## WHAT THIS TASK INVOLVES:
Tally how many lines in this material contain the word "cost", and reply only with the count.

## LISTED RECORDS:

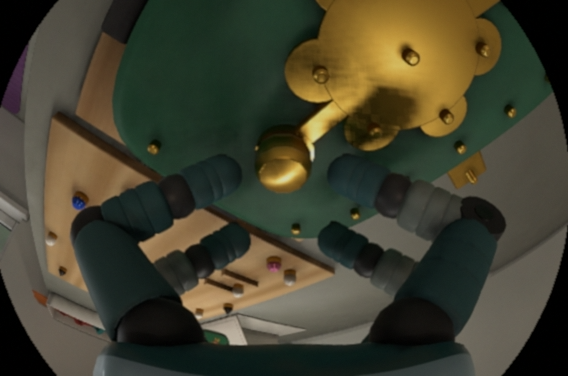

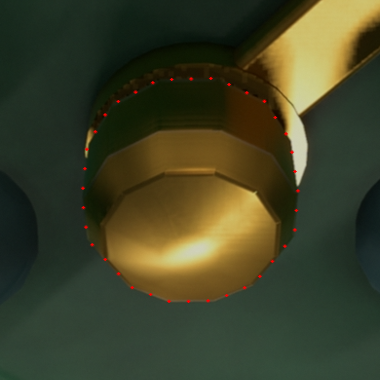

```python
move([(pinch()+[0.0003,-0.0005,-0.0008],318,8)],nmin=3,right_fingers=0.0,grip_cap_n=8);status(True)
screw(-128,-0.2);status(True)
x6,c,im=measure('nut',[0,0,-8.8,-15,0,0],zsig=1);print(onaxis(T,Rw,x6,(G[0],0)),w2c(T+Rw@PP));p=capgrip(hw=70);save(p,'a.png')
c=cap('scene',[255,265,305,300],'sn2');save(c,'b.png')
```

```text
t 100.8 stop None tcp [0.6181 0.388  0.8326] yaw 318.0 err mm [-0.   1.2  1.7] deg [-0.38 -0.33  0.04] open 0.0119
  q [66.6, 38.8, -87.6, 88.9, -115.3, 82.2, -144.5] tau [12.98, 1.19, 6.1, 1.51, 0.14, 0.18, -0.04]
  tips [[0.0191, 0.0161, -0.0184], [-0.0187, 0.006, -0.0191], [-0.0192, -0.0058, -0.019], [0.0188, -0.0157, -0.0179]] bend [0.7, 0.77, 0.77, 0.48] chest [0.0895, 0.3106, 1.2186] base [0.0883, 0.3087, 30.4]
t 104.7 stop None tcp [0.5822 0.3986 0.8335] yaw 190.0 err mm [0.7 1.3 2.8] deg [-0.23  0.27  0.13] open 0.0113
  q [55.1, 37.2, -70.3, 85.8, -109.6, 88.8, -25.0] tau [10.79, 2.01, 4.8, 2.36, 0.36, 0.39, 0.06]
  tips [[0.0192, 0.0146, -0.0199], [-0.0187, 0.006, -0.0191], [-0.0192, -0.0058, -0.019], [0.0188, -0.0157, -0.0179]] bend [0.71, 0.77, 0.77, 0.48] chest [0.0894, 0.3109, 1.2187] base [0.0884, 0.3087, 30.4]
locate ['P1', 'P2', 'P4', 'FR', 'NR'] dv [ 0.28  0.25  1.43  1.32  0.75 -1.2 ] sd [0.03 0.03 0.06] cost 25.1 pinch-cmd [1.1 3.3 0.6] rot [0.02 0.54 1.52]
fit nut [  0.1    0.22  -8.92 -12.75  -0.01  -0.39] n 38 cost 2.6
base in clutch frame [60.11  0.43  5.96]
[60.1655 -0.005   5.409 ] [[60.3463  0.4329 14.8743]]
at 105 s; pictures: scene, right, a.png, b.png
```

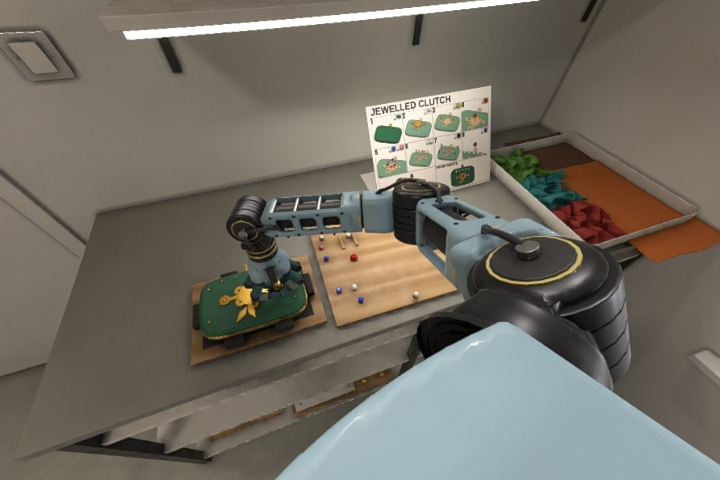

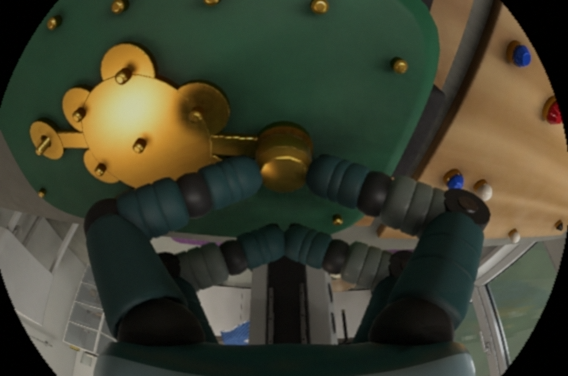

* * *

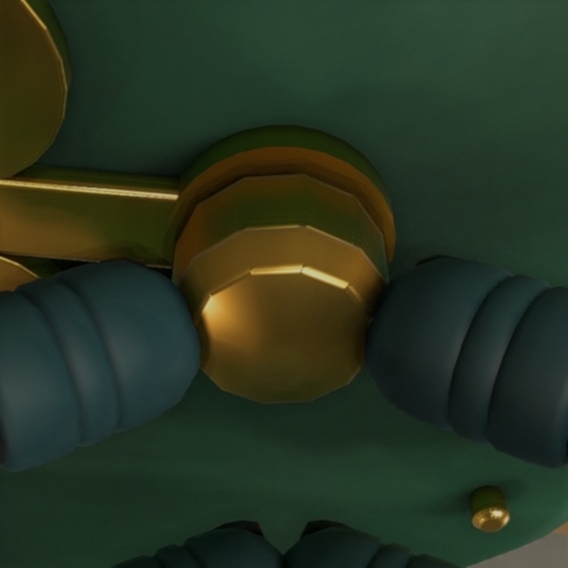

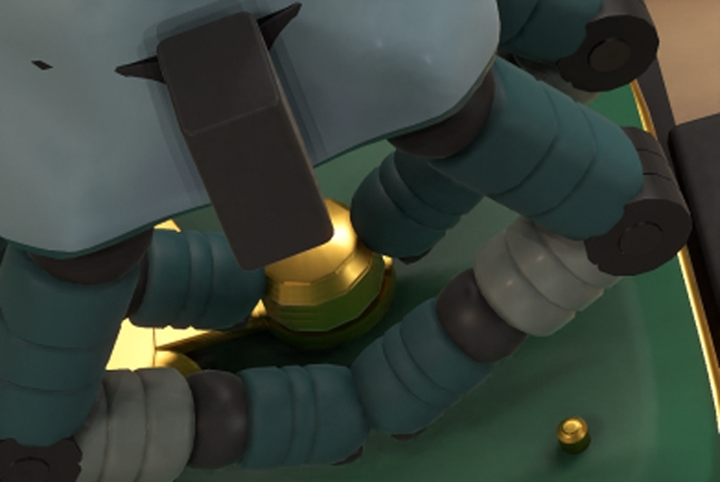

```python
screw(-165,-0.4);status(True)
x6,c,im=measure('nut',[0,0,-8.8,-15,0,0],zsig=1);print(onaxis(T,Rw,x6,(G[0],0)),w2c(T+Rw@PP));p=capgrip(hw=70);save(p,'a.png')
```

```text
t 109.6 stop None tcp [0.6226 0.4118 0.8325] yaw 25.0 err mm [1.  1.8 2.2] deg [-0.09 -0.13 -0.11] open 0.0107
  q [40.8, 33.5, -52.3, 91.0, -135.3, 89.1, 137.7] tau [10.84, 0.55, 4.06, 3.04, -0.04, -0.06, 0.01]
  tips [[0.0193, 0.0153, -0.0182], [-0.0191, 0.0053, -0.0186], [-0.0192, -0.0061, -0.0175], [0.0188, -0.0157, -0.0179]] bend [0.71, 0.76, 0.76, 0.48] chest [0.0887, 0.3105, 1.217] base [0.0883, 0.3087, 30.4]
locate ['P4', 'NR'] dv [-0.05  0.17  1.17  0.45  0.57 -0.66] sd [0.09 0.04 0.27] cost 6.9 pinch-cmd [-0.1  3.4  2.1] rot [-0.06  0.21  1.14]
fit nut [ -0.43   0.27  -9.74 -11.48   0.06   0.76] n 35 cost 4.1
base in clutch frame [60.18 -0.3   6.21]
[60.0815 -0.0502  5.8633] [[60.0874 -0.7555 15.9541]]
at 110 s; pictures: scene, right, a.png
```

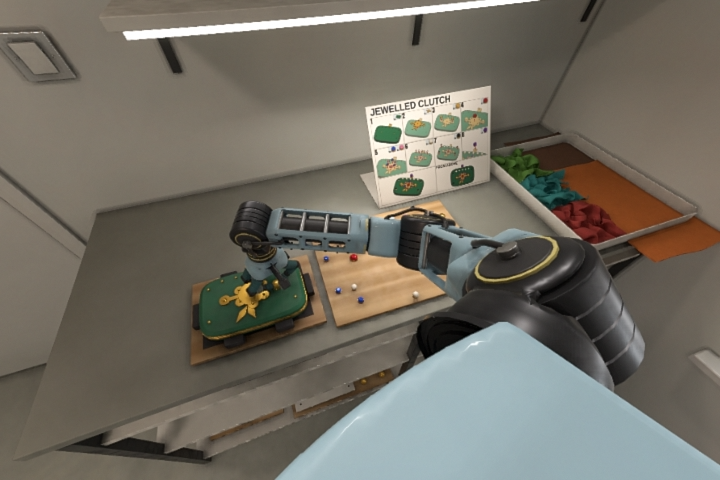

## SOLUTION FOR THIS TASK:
4